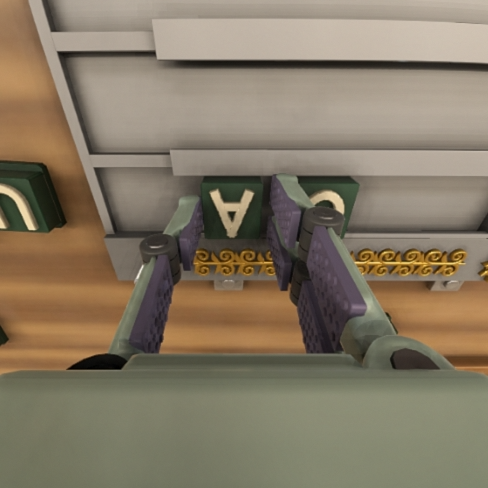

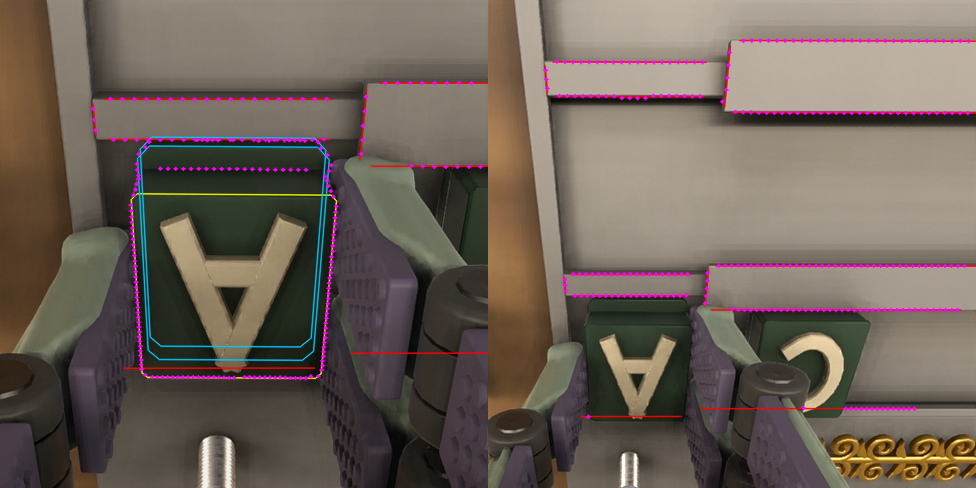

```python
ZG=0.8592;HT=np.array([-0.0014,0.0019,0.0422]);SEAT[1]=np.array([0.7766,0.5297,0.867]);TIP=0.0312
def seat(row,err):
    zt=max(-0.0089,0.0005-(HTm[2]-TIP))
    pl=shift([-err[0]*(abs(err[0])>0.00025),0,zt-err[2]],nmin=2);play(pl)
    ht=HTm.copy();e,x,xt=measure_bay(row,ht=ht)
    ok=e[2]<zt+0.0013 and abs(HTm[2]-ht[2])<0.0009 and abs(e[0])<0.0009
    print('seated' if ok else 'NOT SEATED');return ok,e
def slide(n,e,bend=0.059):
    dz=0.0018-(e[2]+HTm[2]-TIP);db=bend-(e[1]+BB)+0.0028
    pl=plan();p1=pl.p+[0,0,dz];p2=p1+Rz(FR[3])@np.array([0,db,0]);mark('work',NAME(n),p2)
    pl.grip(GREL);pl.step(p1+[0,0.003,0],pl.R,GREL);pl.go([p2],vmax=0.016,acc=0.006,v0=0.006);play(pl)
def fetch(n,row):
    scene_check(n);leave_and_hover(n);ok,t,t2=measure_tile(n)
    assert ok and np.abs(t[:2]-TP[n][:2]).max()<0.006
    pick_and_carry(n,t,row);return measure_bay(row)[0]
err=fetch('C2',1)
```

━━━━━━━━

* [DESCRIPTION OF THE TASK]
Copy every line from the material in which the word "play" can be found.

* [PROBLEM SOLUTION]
    pl=shift([-err[0]*(abs(err[0])>0.00025),0,zt-err[2]],nmin=2);play(pl)
    pl.grip(GREL);pl.step(p1+[0,0.003,0],pl.R,GREL);pl.go([p2],vmax=0.016,acc=0.006,v0=0.006);play(pl)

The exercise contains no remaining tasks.